A rede social como dinamite

A rede social é a heteronímia da pessoa comum. Como se cada um fosse e pudesse ser Pessoa com um simples clique.

por Rui Patrício

Parece que Alfred Nobel se mortificou com os usos destrutivos que deram à sua bem-intencionada e útil invenção, a dinamite. São coisas que acontecem a quem inventa. A invenção sai-lhe das mãos, vai por aí fora, saltitona, medra e viceja, ganha vidas, tomam-na em mãos e, um dia, o que era para fins de engenharia e para melhoramentos está a servir para matar a eito, pum, pum, zás. Pobre Nobel, um muito inteligente visionário que acabou surpreendido com os usos e abusos de que é capaz a velhinha e imutável natureza humana. Distrações de génio.

Outra invenção que também deu para o torto foi a rede social. Uma coisa muito bem pensada, muito útil, e que tinha e tem propósitos louváveis, grandes utilidades e vantagens, tão grandes e tão evidentes que nem é preciso enumerá-las. E que as tem, não haja dúvidas (até um desconfiado como eu as reconhece). Mas, ao mesmo tempo, também trilha maus caminhos (quer dizer, trilham nela ou com ela, que a rede social, coitada, em si mesma, é inocente, é apenas instrumento das mãos que lhe põem). Caminhos maus como a aniquilação da privacidade, o vazadouro de ódios e outras sujidades e o fio com que se tecem toda a sorte de manipulações e falsidades. Tudo isso é sabido, embora a sua natureza de óbvio que já é ululante não impeça que cada vez mais esteja a tomar conta do espaço e a comer o tempo, como se fosse uma grande armadilha que, embora mostre bem as garras, seduz de tal forma que não há resistência possível. Talvez porque a rede social seja a quintessência da ilusão, um perfeito truque de magia, um veneno de sabor tão doce, tão doce que os lábios não lhe resistem, mesmo que saibam, intuam ou ouçam que, depois de tocar no néctar, pode já não haver regresso do lado de lá do espelho.
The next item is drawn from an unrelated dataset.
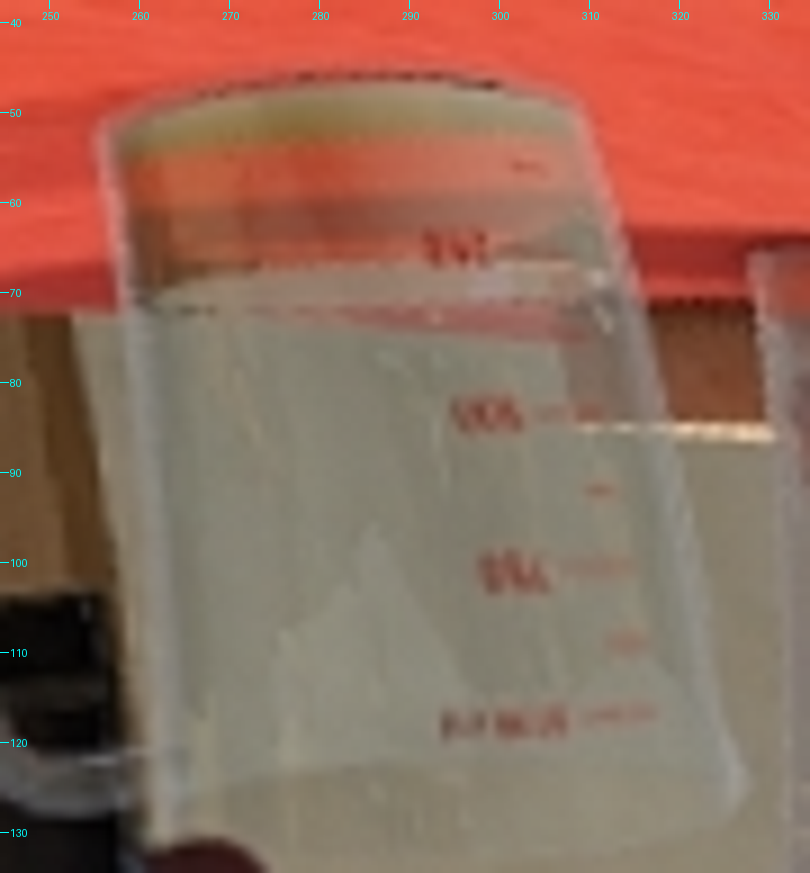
Toda a vida é encenada, claro que é, mas nas redes sociais é-o muito mais. A rede social maquilha, filtra, esconde, finge, empola, oculta e ilumina o que quisermos, e essa possibilidade de mise-en-scène é tão irresistível no uso quanto aterradora nas consequências. A rede social dá uma outra vida, a que talvez não tenhamos. É a última e perfeita máscara, o topo da escada da evolução até a um jogo de espelhos, aquela máscara com que o humano sempre sonhou, a máscara que parece não ser, e aqueles espelhos que não mostram nada, mas parece que mostram tudo. A rede social é a heteronímia da pessoa comum. Como se cada um fosse e pudesse ser Pessoa com um simples clique.

E a rede social não precisa de verdadeira comunicação, realmente, embora pareça ser o veículo da suprema comunicação, e da mais fácil. Toda a comunicação é difícil, o ser-com-os-outros é o verdadeiro inferno, mas nas redes sociais é-o, ilusoriamente, muito menos. Porque não é comunicação a sério, é como um filme em permanente montagem; filma, corta, monta, mostra, rebobina, remonta, corta, cola, deita fora, seleciona, move a luz, cor aqui e sombra ali. Parece que se comunica muito, mas é muito pouco, porque tudo é filtrado, como num espaço e num tempo suspensos. Não há cheiro, não há som, não há pele, não há réplica nem tréplica, não há desafio inteiro. Sou dono e senhor de mim e do outro, porque o outro não existe – ou não está, embora pareça estar. A comunicação verdadeira (ou a sua esforçada e permanente tentativa) é abraço, mas abraço exige encaixe, exige dois, o abraço é complexo, é entrega, é indefesa, é susto; passo com passo, jeito com jeito (ou falta dele), acerto com acerto (ou fracasso), dor e refrigério, ferida e mezinha, defeito e compreensão, risco e superação. A rede social permite ultrapassar – ou julgar que se ultrapassa – tudo isso muito mais facilmente, alisa e amacia, protege e inebria. Facilita. E simplifica. Toda a simplicidade é tentadora, mas nas redes sociais é irresistível. Mas é uma simplicidade que só agrava o solipsismo, exatamente ao contrário do que parece. Aparentemente tanta gente, tanta coisa, mas um grande silêncio (embalado em ouropéis de ruído). Cada pessoa com todos, mas apenas verdadeiramente consigo mesma (ou nem isso, distraída). Só. Uma simplicidade explosiva, perigosa, talvez letal. Como a dinamite.